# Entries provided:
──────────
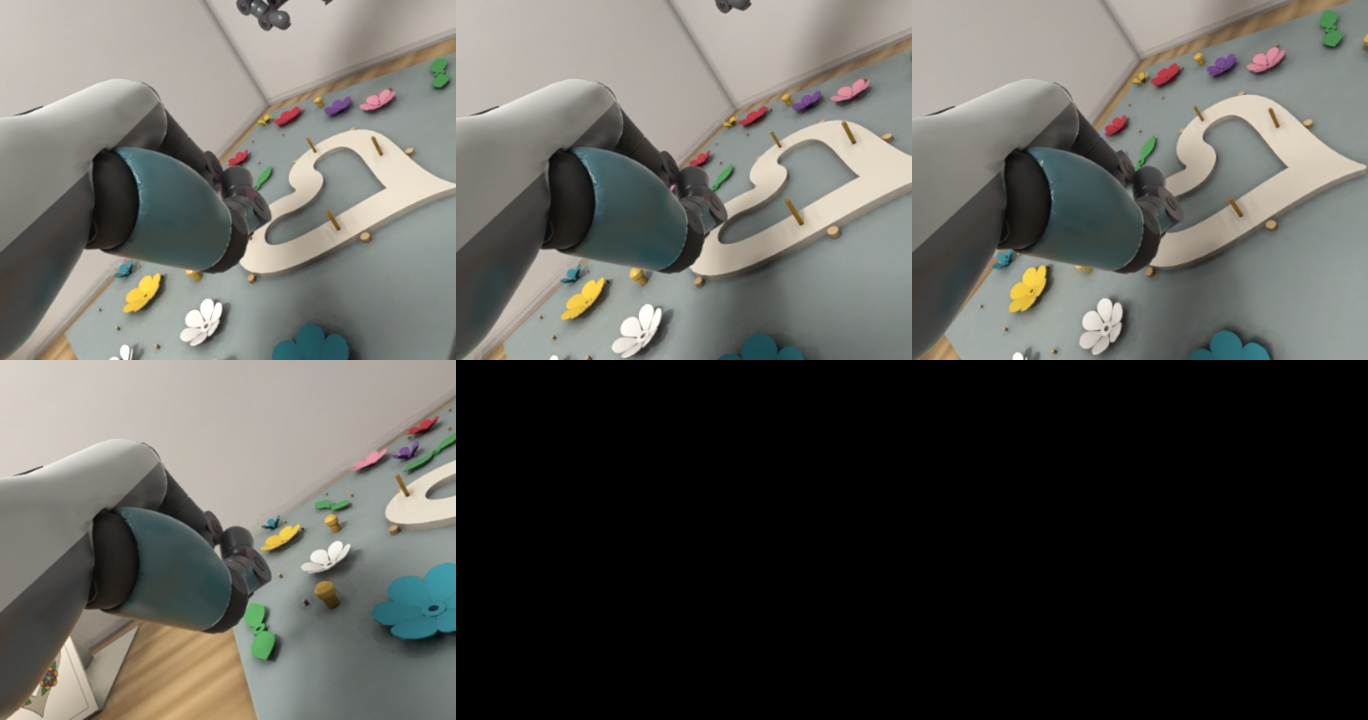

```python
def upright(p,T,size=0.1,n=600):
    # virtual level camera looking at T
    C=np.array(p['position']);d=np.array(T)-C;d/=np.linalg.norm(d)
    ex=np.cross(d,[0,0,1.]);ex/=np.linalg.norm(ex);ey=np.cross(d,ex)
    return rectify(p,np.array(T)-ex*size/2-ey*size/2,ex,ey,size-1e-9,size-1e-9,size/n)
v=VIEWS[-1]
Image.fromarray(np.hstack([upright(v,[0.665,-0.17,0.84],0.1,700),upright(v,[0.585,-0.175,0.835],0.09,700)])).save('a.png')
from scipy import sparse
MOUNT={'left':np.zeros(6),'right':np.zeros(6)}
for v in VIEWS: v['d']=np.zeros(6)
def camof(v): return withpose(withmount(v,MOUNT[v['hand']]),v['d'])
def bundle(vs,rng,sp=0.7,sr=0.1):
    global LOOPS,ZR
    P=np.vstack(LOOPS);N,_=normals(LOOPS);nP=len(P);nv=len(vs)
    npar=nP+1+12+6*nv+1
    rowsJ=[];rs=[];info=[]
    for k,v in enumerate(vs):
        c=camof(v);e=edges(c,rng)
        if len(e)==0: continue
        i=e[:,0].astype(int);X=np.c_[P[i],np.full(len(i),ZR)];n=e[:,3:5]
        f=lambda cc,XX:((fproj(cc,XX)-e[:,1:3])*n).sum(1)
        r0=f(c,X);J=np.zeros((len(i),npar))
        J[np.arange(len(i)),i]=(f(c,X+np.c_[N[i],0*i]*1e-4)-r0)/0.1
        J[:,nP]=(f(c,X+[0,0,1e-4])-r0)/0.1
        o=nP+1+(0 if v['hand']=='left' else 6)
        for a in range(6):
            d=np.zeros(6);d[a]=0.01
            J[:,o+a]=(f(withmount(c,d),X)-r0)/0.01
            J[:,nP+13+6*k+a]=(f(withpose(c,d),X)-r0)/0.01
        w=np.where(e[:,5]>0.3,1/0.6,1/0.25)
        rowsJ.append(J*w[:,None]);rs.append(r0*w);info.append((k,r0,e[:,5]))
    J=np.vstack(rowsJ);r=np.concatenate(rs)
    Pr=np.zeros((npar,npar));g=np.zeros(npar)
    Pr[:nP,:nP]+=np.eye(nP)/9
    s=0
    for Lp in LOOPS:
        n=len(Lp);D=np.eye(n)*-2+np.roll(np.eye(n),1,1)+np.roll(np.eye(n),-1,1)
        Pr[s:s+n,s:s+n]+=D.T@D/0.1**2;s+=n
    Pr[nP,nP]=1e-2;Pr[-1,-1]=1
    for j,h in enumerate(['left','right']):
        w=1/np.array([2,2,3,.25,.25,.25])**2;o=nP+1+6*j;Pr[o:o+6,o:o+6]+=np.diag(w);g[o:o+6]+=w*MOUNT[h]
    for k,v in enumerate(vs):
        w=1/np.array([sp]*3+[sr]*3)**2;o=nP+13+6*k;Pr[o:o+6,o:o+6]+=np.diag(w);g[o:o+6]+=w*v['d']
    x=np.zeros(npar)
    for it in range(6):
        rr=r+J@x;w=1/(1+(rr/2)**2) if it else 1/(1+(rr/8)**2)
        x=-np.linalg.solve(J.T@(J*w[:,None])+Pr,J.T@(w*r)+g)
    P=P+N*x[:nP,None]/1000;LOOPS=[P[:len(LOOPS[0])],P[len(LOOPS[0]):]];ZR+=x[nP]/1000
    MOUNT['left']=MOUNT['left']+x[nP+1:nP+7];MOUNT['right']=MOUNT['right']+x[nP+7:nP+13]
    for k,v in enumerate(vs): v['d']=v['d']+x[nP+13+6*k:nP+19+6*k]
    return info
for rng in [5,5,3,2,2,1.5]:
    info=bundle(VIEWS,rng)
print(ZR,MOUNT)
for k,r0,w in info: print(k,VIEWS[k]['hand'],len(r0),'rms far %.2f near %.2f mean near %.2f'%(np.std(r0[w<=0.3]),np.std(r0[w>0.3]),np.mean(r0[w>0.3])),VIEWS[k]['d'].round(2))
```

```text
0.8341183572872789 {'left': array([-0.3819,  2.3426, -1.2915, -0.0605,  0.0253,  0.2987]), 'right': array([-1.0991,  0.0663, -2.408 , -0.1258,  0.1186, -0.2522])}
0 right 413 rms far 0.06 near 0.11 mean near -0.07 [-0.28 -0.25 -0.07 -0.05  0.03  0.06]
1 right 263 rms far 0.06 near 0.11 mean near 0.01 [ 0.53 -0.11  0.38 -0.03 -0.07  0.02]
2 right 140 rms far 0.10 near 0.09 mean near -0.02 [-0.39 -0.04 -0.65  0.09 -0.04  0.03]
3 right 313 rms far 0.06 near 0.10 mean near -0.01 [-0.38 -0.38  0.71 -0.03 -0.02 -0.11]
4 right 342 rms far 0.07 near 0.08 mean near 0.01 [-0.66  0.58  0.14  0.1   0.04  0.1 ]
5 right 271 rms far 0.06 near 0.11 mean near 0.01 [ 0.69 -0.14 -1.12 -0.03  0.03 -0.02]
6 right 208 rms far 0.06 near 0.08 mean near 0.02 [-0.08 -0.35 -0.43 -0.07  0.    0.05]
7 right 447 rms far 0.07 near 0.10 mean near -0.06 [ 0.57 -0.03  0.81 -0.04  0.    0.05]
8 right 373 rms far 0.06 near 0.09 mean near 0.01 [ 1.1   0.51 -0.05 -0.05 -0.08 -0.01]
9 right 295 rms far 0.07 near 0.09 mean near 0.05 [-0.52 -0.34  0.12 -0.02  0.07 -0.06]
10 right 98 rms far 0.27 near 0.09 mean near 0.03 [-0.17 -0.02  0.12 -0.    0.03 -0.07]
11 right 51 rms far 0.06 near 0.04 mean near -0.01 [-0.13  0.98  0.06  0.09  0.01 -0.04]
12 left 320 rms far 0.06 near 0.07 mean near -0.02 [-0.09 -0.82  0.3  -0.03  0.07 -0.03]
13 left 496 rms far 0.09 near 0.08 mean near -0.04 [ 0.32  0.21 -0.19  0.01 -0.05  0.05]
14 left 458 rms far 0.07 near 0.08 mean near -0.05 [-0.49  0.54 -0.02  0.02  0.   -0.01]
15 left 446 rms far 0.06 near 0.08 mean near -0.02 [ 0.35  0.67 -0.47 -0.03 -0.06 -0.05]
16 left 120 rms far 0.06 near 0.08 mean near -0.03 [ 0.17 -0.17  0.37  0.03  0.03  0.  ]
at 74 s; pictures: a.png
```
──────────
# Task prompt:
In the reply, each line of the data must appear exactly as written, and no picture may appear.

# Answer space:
```python
def upright(p,T,size=0.1,n=600):
    # virtual level camera looking at T
    C=np.array(p['position']);d=np.array(T)-C;d/=np.linalg.norm(d)
    ex=np.cross(d,[0,0,1.]);ex/=np.linalg.norm(ex);ey=np.cross(d,ex)
    return rectify(p,np.array(T)-ex*size/2-ey*size/2,ex,ey,size-1e-9,size-1e-9,size/n)
v=VIEWS[-1]
Image.fromarray(np.hstack([upright(v,[0.665,-0.17,0.84],0.1,700),upright(v,[0.585,-0.175,0.835],0.09,700)])).save('a.png')
from scipy import sparse
MOUNT={'left':np.zeros(6),'right':np.zeros(6)}
for v in VIEWS: v['d']=np.zeros(6)
def camof(v): return withpose(withmount(v,MOUNT[v['hand']]),v['d'])
def bundle(vs,rng,sp=0.7,sr=0.1):
    global LOOPS,ZR
    P=np.vstack(LOOPS);N,_=normals(LOOPS);nP=len(P);nv=len(vs)
    npar=nP+1+12+6*nv+1
    rowsJ=[];rs=[];info=[]
    for k,v in enumerate(vs):
        c=camof(v);e=edges(c,rng)
        if len(e)==0: continue
        i=e[:,0].astype(int);X=np.c_[P[i],np.full(len(i),ZR)];n=e[:,3:5]
        f=lambda cc,XX:((fproj(cc,XX)-e[:,1:3])*n).sum(1)
        r0=f(c,X);J=np.zeros((len(i),npar))
        J[np.arange(len(i)),i]=(f(c,X+np.c_[N[i],0*i]*1e-4)-r0)/0.1
        J[:,nP]=(f(c,X+[0,0,1e-4])-r0)/0.1
        o=nP+1+(0 if v['hand']=='left' else 6)
        for a in range(6):
            d=np.zeros(6);d[a]=0.01
            J[:,o+a]=(f(withmount(c,d),X)-r0)/0.01
            J[:,nP+13+6*k+a]=(f(withpose(c,d),X)-r0)/0.01
        w=np.where(e[:,5]>0.3,1/0.6,1/0.25)
        rowsJ.append(J*w[:,None]);rs.append(r0*w);info.append((k,r0,e[:,5]))
    J=np.vstack(rowsJ);r=np.concatenate(rs)
    Pr=np.zeros((npar,npar));g=np.zeros(npar)
    Pr[:nP,:nP]+=np.eye(nP)/9
    s=0
    for Lp in LOOPS:
        n=len(Lp);D=np.eye(n)*-2+np.roll(np.eye(n),1,1)+np.roll(np.eye(n),-1,1)
        Pr[s:s+n,s:s+n]+=D.T@D/0.1**2;s+=n
    Pr[nP,nP]=1e-2;Pr[-1,-1]=1
    for j,h in enumerate(['left','right']):
        w=1/np.array([2,2,3,.25,.25,.25])**2;o=nP+1+6*j;Pr[o:o+6,o:o+6]+=np.diag(w);g[o:o+6]+=w*MOUNT[h]
    for k,v in enumerate(vs):
        w=1/np.array([sp]*3+[sr]*3)**2;o=nP+13+6*k;Pr[o:o+6,o:o+6]+=np.diag(w);g[o:o+6]+=w*v['d']
    x=np.zeros(npar)
    for it in range(6):
        rr=r+J@x;w=1/(1+(rr/2)**2) if it else 1/(1+(rr/8)**2)
        x=-np.linalg.solve(J.T@(J*w[:,None])+Pr,J.T@(w*r)+g)
    P=P+N*x[:nP,None]/1000;LOOPS=[P[:len(LOOPS[0])],P[len(LOOPS[0]):]];ZR+=x[nP]/1000
    MOUNT['left']=MOUNT['left']+x[nP+1:nP+7];MOUNT['right']=MOUNT['right']+x[nP+7:nP+13]
    for k,v in enumerate(vs): v['d']=v['d']+x[nP+13+6*k:nP+19+6*k]
    return info
for rng in [5,5,3,2,2,1.5]:
    info=bundle(VIEWS,rng)
print(ZR,MOUNT)
for k,r0,w in info: print(k,VIEWS[k]['hand'],len(r0),'rms far %.2f near %.2f mean near %.2f'%(np.std(r0[w<=0.3]),np.std(r0[w>0.3]),np.mean(r0[w>0.3])),VIEWS[k]['d'].round(2))
```

```text
0.8341183572872789 {'left': array([-0.3819,  2.3426, -1.2915, -0.0605,  0.0253,  0.2987]), 'right': array([-1.0991,  0.0663, -2.408 , -0.1258,  0.1186, -0.2522])}
0 right 413 rms far 0.06 near 0.11 mean near -0.07 [-0.28 -0.25 -0.07 -0.05  0.03  0.06]
1 right 263 rms far 0.06 near 0.11 mean near 0.01 [ 0.53 -0.11  0.38 -0.03 -0.07  0.02]
2 right 140 rms far 0.10 near 0.09 mean near -0.02 [-0.39 -0.04 -0.65  0.09 -0.04  0.03]
3 right 313 rms far 0.06 near 0.10 mean near -0.01 [-0.38 -0.38  0.71 -0.03 -0.02 -0.11]
4 right 342 rms far 0.07 near 0.08 mean near 0.01 [-0.66  0.58  0.14  0.1   0.04  0.1 ]
5 right 271 rms far 0.06 near 0.11 mean near 0.01 [ 0.69 -0.14 -1.12 -0.03  0.03 -0.02]
6 right 208 rms far 0.06 near 0.08 mean near 0.02 [-0.08 -0.35 -0.43 -0.07  0.    0.05]
7 right 447 rms far 0.07 near 0.10 mean near -0.06 [ 0.57 -0.03  0.81 -0.04  0.    0.05]
8 right 373 rms far 0.06 near 0.09 mean near 0.01 [ 1.1   0.51 -0.05 -0.05 -0.08 -0.01]
9 right 295 rms far 0.07 near 0.09 mean near 0.05 [-0.52 -0.34  0.12 -0.02  0.07 -0.06]
10 right 98 rms far 0.27 near 0.09 mean near 0.03 [-0.17 -0.02  0.12 -0.    0.03 -0.07]
11 right 51 rms far 0.06 near 0.04 mean near -0.01 [-0.13  0.98  0.06  0.09  0.01 -0.04]
12 left 320 rms far 0.06 near 0.07 mean near -0.02 [-0.09 -0.82  0.3  -0.03  0.07 -0.03]
13 left 496 rms far 0.09 near 0.08 mean near -0.04 [ 0.32  0.21 -0.19  0.01 -0.05  0.05]
14 left 458 rms far 0.07 near 0.08 mean near -0.05 [-0.49  0.54 -0.02  0.02  0.   -0.01]
15 left 446 rms far 0.06 near 0.08 mean near -0.02 [ 0.35  0.67 -0.47 -0.03 -0.06 -0.05]
16 left 120 rms far 0.06 near 0.08 mean near -0.03 [ 0.17 -0.17  0.37  0.03  0.03  0.  ]
at 74 s; pictures: a.png
```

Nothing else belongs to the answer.